As I See It
Now the bigger boys are finding bank loans tough to access
A slump in business lending to companies came as something of a surprise after all the recent indications from the British Bankers Association, the umbrella group, that more money was being made available.
Even more surprising, perhaps, was that larger firms, rather than SMEs, were the ones to suffer.
Overall lending to non-financial firms fell by £5.5 billion in June, marking the sharpest fall since records began in May 2011. This followed a rise of £818 million in May.

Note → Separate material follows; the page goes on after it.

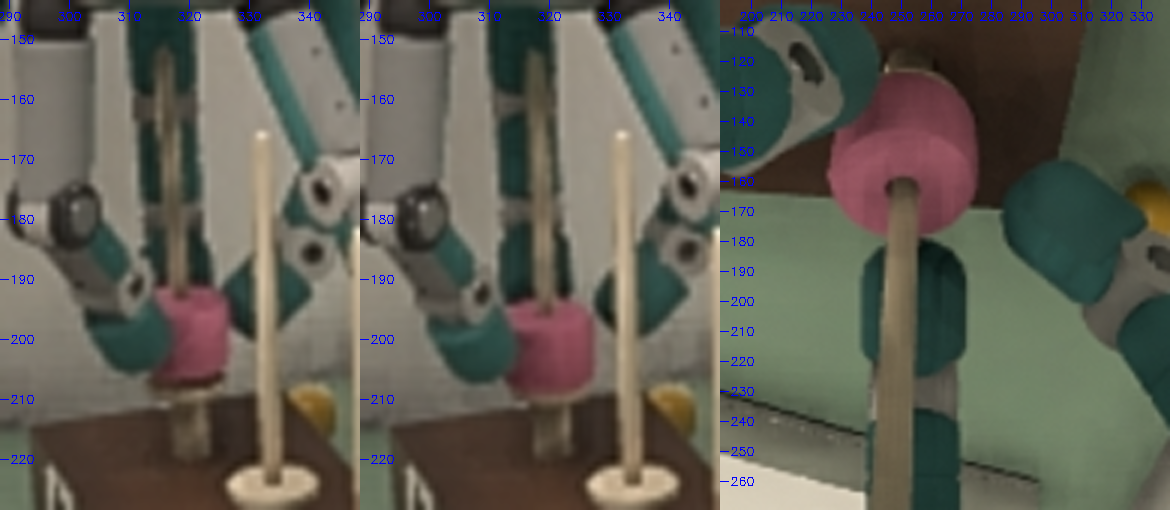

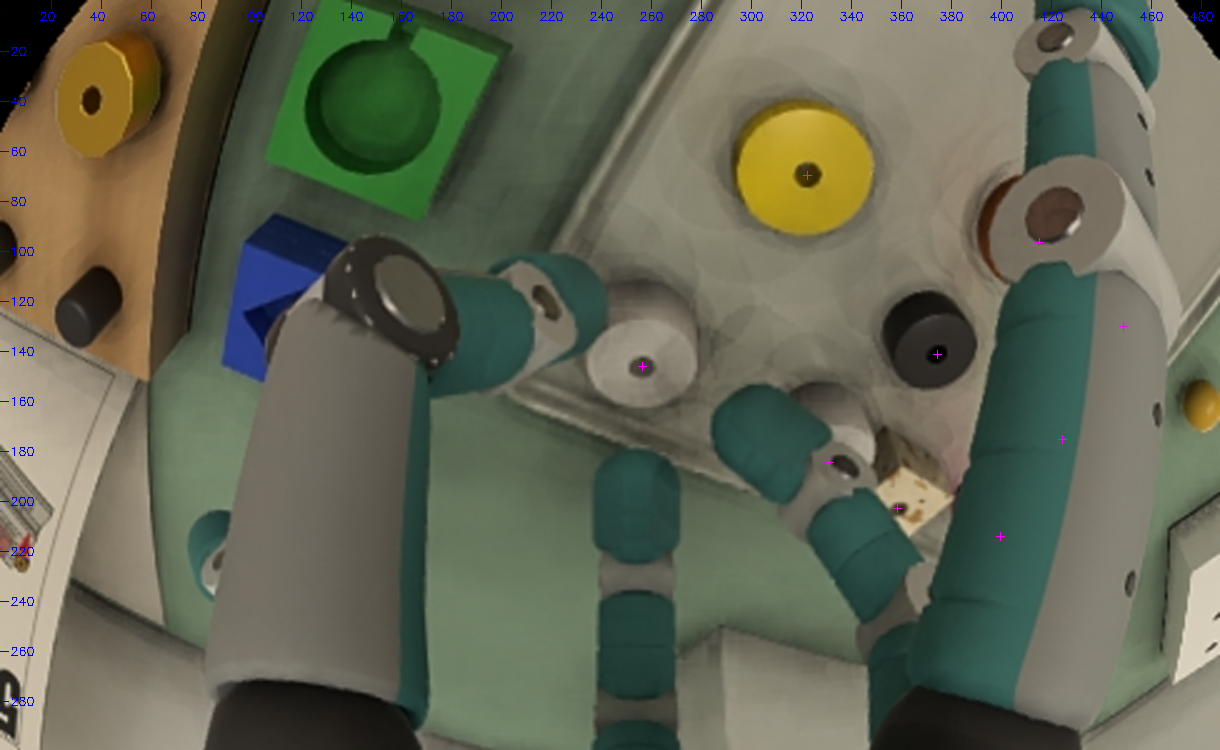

The British Chambers of Commerce said the figures were a concern and put a question mark over the ability of business to raise the investment required from the banks. Of course, the banks will argue that they are responding to demand and these figures suggest companies have become a little more cautious.
There is one other explanation: that, in spite of the availability of cheap money, more companies – particularly larger companies – have given up on bank lending and are looking elsewhere for capital, mainly the equity and bond markets.
Companies are also cash-rich, having accumulated funds during the post-crash period which they are now either returning to shareholders or using to fund growth.
Zurich Insurance Group, for instance, is considering a £5 billion offer for RSA and says it will be “solely” in cash.
This is a shift from last year when stock was more commonly used. However, with all the FTSE100’s gains lost this year as a result of volatility around Greece and China, companies may have reverted to non-stock deals.
Certainly there is no sign of a downturn in the M&A market. The third quarter has begun with the highest ever value of M&A transactions announced in any July since 2008, deals valued at £207 billion were 20.9% higher than July 2014.
On average , the monthly value of M&A during 2015 has been £192bn; if M&A continues at this pace 2015 will surpass 2014’s post-crisis high and even be on the verge of eclipsing 2007’s peak of £2.37 trillion. Already in July, five of this year’s global top deals have made it into the top 20.